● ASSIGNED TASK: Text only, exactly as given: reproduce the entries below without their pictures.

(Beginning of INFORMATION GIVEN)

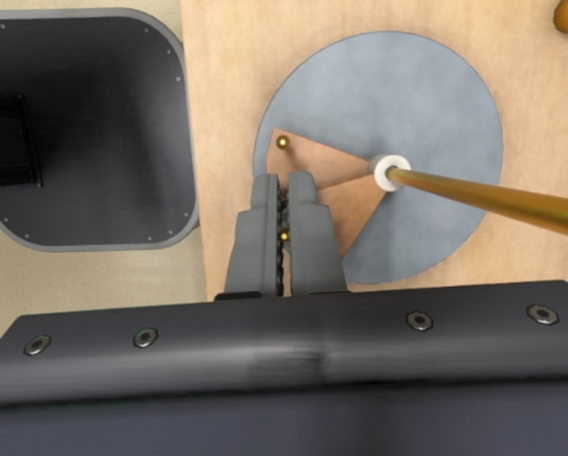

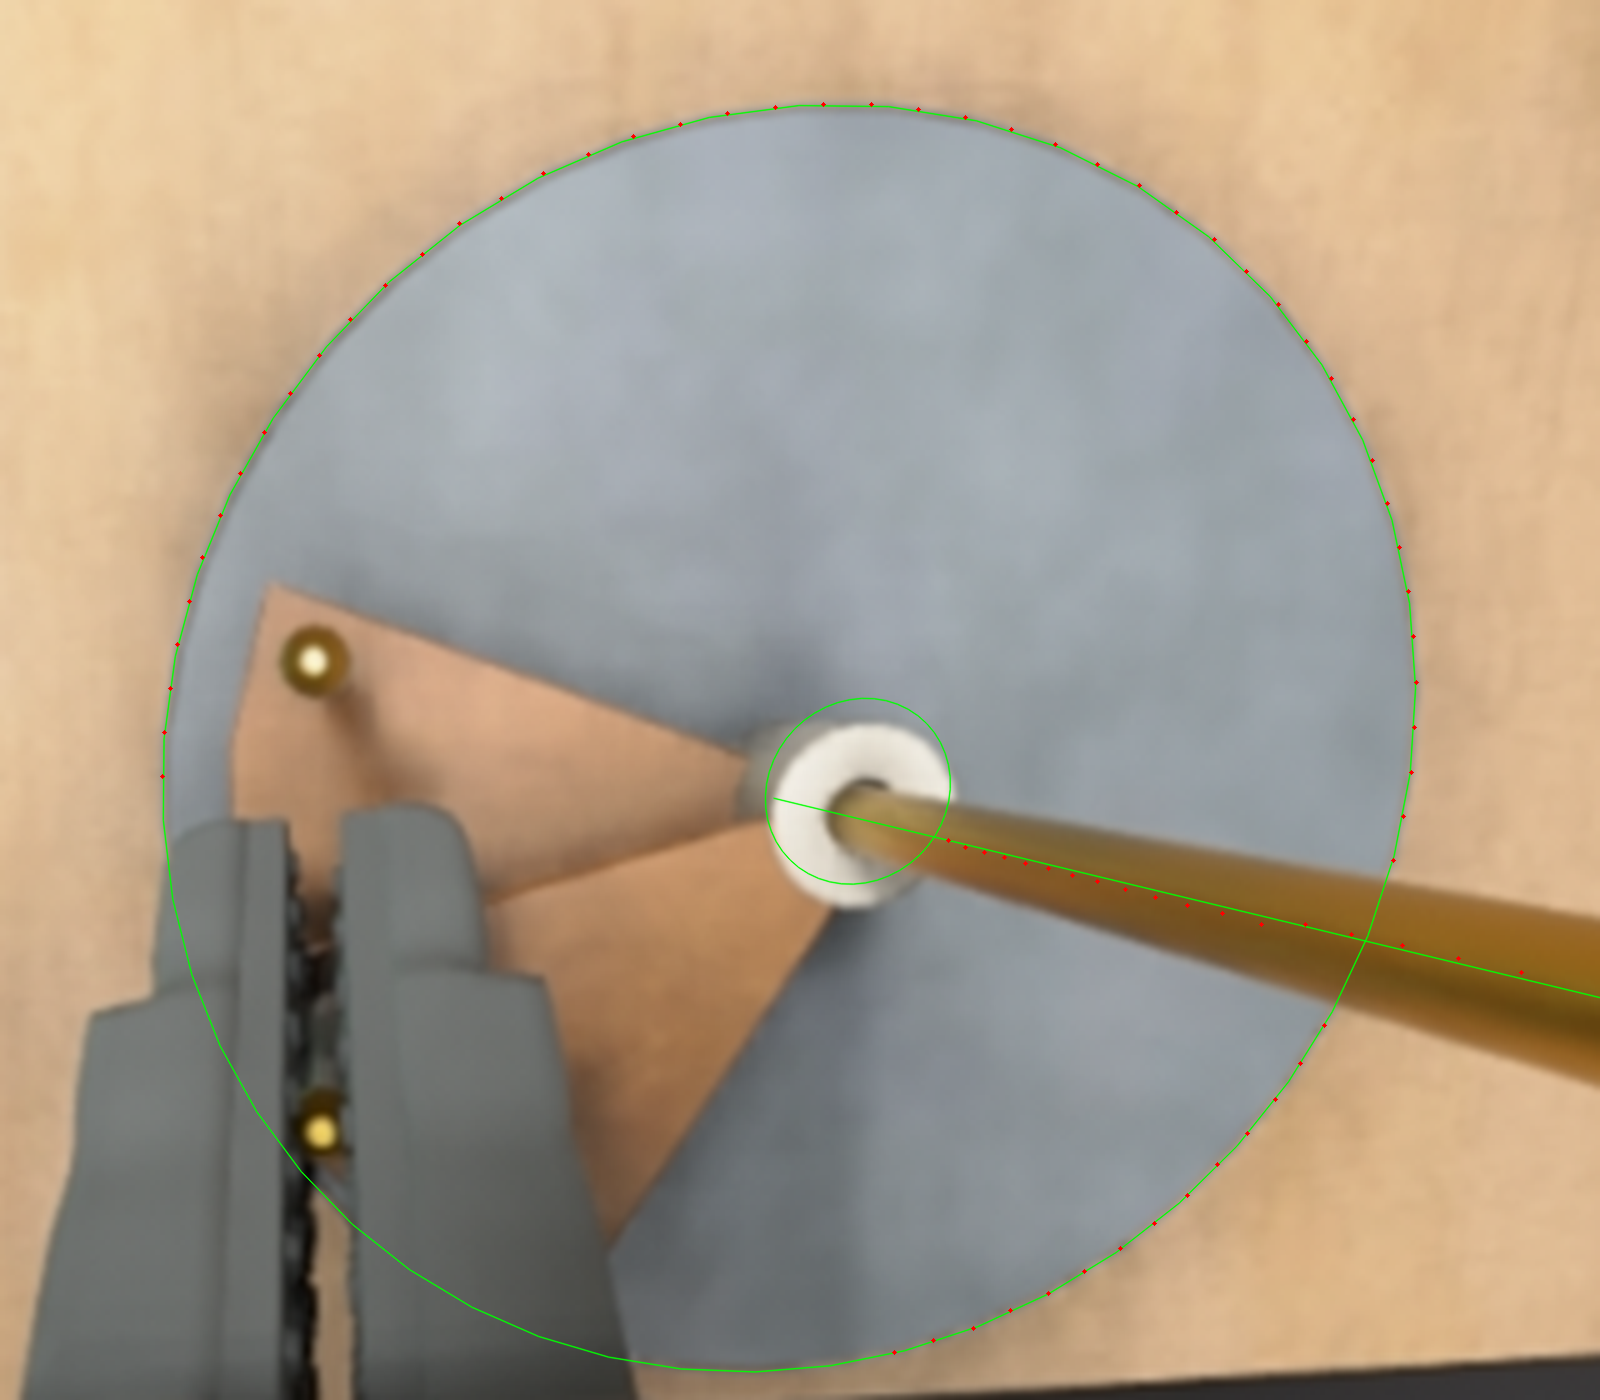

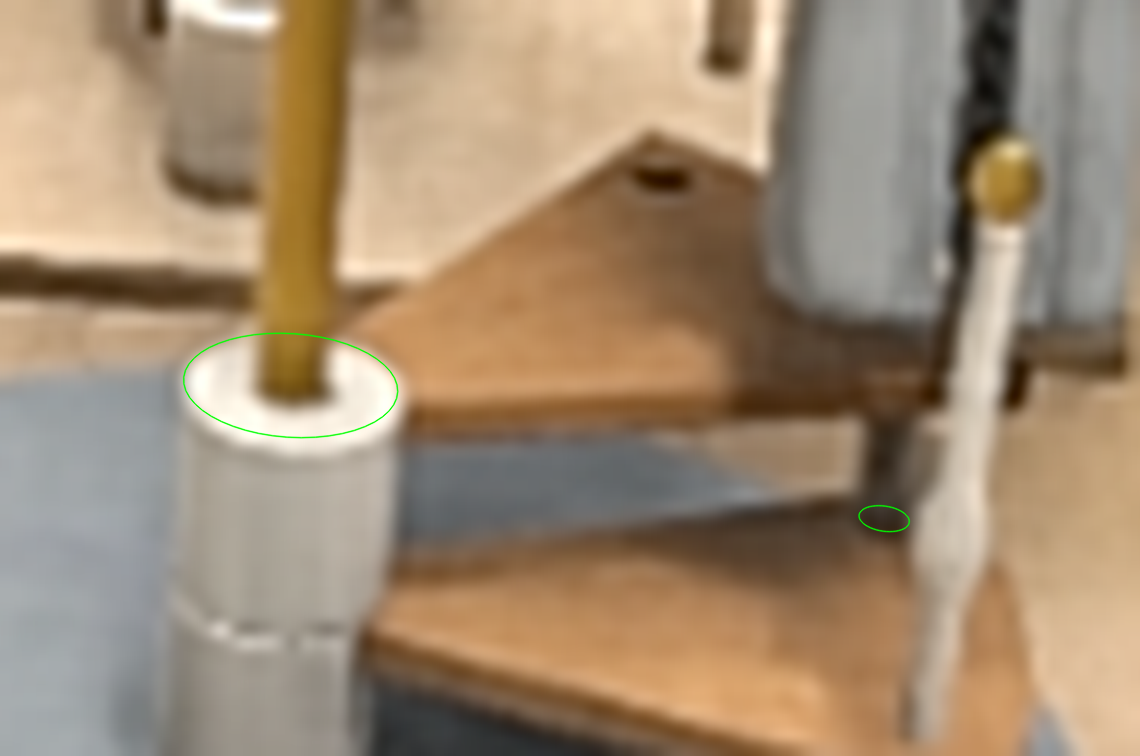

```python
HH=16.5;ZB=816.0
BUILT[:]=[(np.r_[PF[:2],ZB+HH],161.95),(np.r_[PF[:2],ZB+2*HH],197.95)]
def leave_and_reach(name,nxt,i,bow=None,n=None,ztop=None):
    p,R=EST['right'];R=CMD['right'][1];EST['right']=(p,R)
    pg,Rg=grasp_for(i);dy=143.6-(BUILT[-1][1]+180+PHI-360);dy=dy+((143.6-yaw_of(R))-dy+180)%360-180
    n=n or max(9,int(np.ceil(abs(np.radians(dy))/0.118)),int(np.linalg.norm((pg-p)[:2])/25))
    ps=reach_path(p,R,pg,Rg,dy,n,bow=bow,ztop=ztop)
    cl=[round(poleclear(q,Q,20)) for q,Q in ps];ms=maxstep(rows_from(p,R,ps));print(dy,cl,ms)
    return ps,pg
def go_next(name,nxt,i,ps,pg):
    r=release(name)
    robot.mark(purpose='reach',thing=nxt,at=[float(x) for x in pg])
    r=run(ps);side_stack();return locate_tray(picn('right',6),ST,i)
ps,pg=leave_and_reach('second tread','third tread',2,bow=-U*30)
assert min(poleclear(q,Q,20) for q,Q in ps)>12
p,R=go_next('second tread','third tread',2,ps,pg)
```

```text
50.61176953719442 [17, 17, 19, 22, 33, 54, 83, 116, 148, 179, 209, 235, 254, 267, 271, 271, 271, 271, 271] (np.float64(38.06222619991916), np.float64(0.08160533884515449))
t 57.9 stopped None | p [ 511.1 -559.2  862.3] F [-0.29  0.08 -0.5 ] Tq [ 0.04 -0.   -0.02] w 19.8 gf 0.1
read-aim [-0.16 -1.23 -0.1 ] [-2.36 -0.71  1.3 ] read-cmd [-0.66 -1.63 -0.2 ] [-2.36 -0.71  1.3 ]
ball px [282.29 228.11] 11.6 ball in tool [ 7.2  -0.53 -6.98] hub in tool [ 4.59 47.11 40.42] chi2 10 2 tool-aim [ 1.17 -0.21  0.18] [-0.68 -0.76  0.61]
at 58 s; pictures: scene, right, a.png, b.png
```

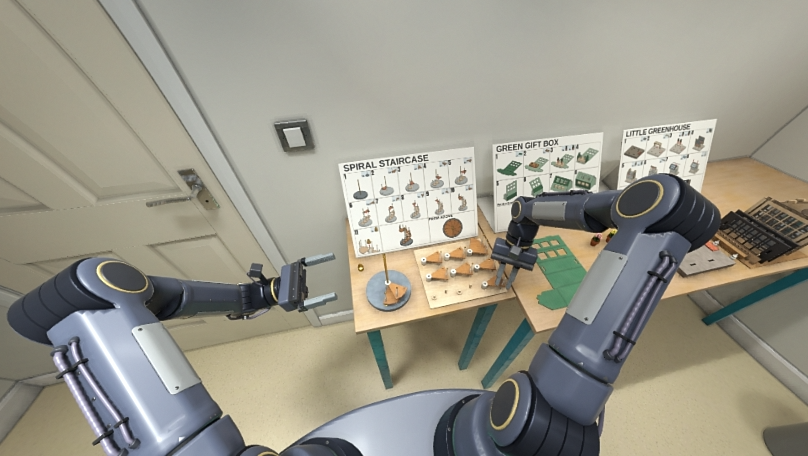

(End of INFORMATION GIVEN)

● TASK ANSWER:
```python
HH=16.5;ZB=816.0
BUILT[:]=[(np.r_[PF[:2],ZB+HH],161.95),(np.r_[PF[:2],ZB+2*HH],197.95)]
def leave_and_reach(name,nxt,i,bow=None,n=None,ztop=None):
    p,R=EST['right'];R=CMD['right'][1];EST['right']=(p,R)
    pg,Rg=grasp_for(i);dy=143.6-(BUILT[-1][1]+180+PHI-360);dy=dy+((143.6-yaw_of(R))-dy+180)%360-180
    n=n or max(9,int(np.ceil(abs(np.radians(dy))/0.118)),int(np.linalg.norm((pg-p)[:2])/25))
    ps=reach_path(p,R,pg,Rg,dy,n,bow=bow,ztop=ztop)
    cl=[round(poleclear(q,Q,20)) for q,Q in ps];ms=maxstep(rows_from(p,R,ps));print(dy,cl,ms)
    return ps,pg
def go_next(name,nxt,i,ps,pg):
    r=release(name)
    robot.mark(purpose='reach',thing=nxt,at=[float(x) for x in pg])
    r=run(ps);side_stack();return locate_tray(picn('right',6),ST,i)
ps,pg=leave_and_reach('second tread','third tread',2,bow=-U*30)
assert min(poleclear(q,Q,20) for q,Q in ps)>12
p,R=go_next('second tread','third tread',2,ps,pg)
```

```text
50.61176953719442 [17, 17, 19, 22, 33, 54, 83, 116, 148, 179, 209, 235, 254, 267, 271, 271, 271, 271, 271] (np.float64(38.06222619991916), np.float64(0.08160533884515449))
t 57.9 stopped None | p [ 511.1 -559.2  862.3] F [-0.29  0.08 -0.5 ] Tq [ 0.04 -0.   -0.02] w 19.8 gf 0.1
read-aim [-0.16 -1.23 -0.1 ] [-2.36 -0.71  1.3 ] read-cmd [-0.66 -1.63 -0.2 ] [-2.36 -0.71  1.3 ]
ball px [282.29 228.11] 11.6 ball in tool [ 7.2  -0.53 -6.98] hub in tool [ 4.59 47.11 40.42] chi2 10 2 tool-aim [ 1.17 -0.21  0.18] [-0.68 -0.76  0.61]
at 58 s; pictures: scene, right, a.png, b.png
```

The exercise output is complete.